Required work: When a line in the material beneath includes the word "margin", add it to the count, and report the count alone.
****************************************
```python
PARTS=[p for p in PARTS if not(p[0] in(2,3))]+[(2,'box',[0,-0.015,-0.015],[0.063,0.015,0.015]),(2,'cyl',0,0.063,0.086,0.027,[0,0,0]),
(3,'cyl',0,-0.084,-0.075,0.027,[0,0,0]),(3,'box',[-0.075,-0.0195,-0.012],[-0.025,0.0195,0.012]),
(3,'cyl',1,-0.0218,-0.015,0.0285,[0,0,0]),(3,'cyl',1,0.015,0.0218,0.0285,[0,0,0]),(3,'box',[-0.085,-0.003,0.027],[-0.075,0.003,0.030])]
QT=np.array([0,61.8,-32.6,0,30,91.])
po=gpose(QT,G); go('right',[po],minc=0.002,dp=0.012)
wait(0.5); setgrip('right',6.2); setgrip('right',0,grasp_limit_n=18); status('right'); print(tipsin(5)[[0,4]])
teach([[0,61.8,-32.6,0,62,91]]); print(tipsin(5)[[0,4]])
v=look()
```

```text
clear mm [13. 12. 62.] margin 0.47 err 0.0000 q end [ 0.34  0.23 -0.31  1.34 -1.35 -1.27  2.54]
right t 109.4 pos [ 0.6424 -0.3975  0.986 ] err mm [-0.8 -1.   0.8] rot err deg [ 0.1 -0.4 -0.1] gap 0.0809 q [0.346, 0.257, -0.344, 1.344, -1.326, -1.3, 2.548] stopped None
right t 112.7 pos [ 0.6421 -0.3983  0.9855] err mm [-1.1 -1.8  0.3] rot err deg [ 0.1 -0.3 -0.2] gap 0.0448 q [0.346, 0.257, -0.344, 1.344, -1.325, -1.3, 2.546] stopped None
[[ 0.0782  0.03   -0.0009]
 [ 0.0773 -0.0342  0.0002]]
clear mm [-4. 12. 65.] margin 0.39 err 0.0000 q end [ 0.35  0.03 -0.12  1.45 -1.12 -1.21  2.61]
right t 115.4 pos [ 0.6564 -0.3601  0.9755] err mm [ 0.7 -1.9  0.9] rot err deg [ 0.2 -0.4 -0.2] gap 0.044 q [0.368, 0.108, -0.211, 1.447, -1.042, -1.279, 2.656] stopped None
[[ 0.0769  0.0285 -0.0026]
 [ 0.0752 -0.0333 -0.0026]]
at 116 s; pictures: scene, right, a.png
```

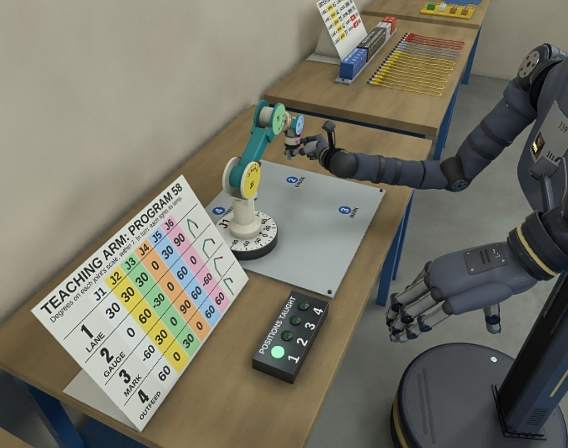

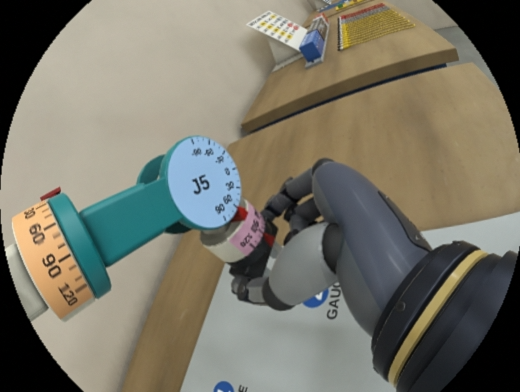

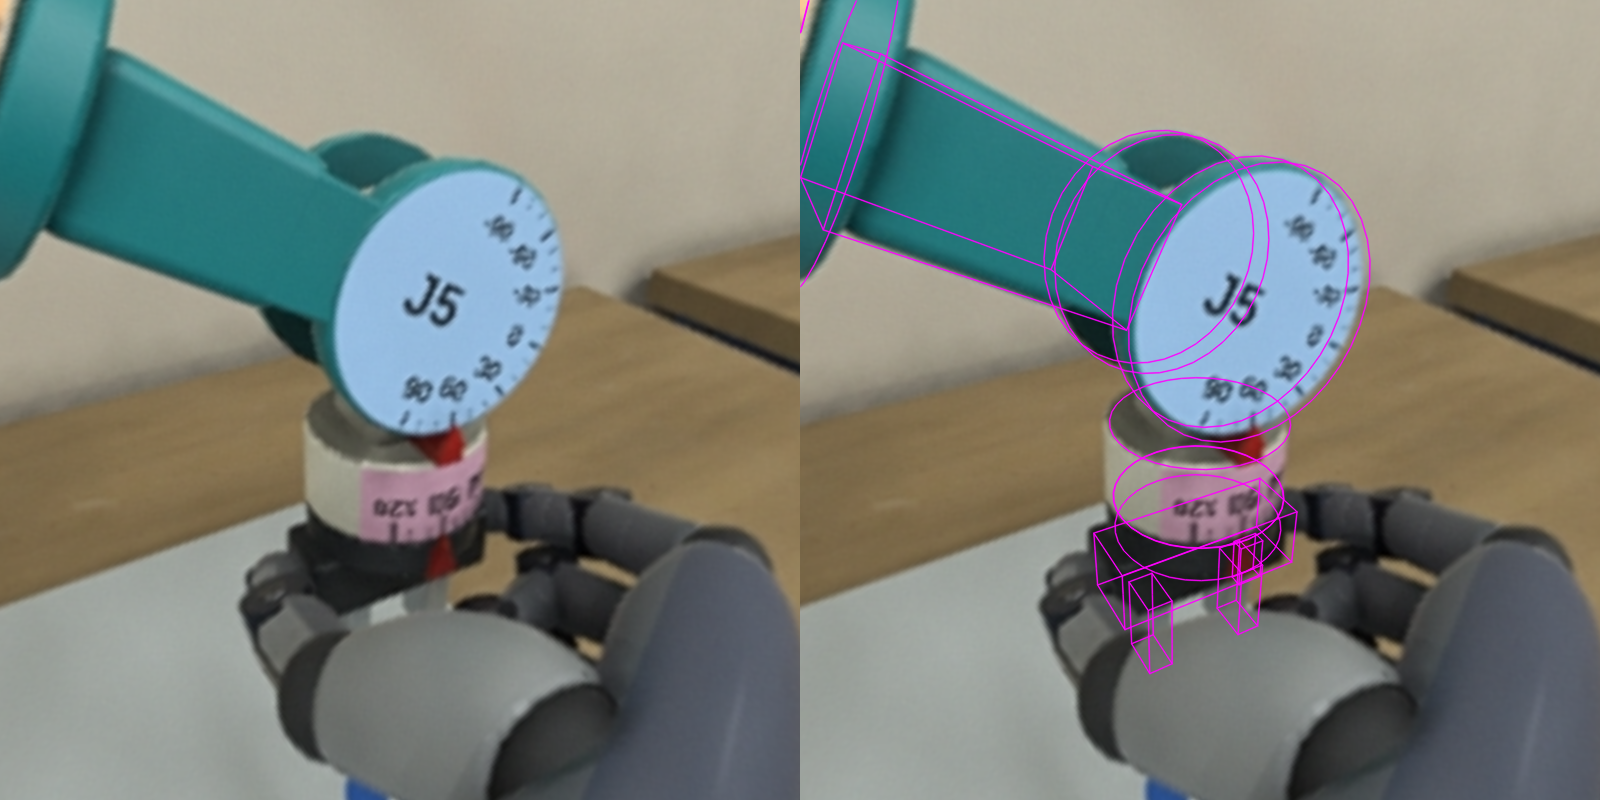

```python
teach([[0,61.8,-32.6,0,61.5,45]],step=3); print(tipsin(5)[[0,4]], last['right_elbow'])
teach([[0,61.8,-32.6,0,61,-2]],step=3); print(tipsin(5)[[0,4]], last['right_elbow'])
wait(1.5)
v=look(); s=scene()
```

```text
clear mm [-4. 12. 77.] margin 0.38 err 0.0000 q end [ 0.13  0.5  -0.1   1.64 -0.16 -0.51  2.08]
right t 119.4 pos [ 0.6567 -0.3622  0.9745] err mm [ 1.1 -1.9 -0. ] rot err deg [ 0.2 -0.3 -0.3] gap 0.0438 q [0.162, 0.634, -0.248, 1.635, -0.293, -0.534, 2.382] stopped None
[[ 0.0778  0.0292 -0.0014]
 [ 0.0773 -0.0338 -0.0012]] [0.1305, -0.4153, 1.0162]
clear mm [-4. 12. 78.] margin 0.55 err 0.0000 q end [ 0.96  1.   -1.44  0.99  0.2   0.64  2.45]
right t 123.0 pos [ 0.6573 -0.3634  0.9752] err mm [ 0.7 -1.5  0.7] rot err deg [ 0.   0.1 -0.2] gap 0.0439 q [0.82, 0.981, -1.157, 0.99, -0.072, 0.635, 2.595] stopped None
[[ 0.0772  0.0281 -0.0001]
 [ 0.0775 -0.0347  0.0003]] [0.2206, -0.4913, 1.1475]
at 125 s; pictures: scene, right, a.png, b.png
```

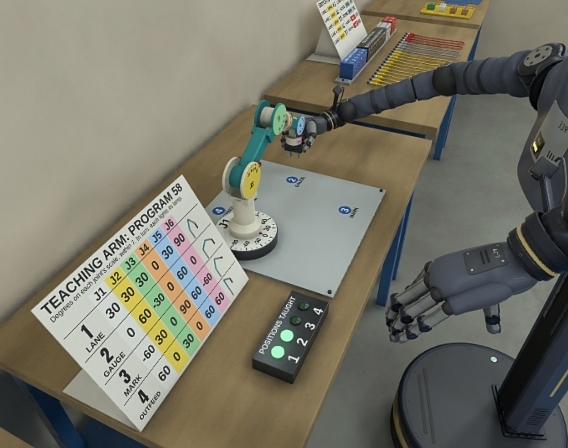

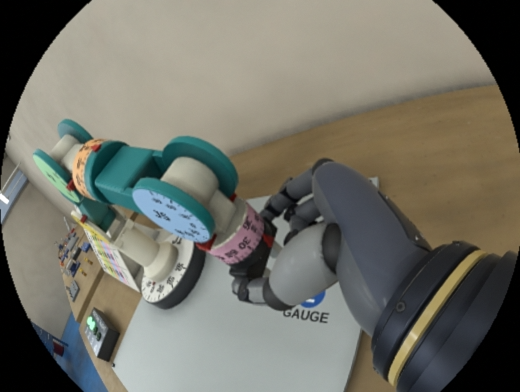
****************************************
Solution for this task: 4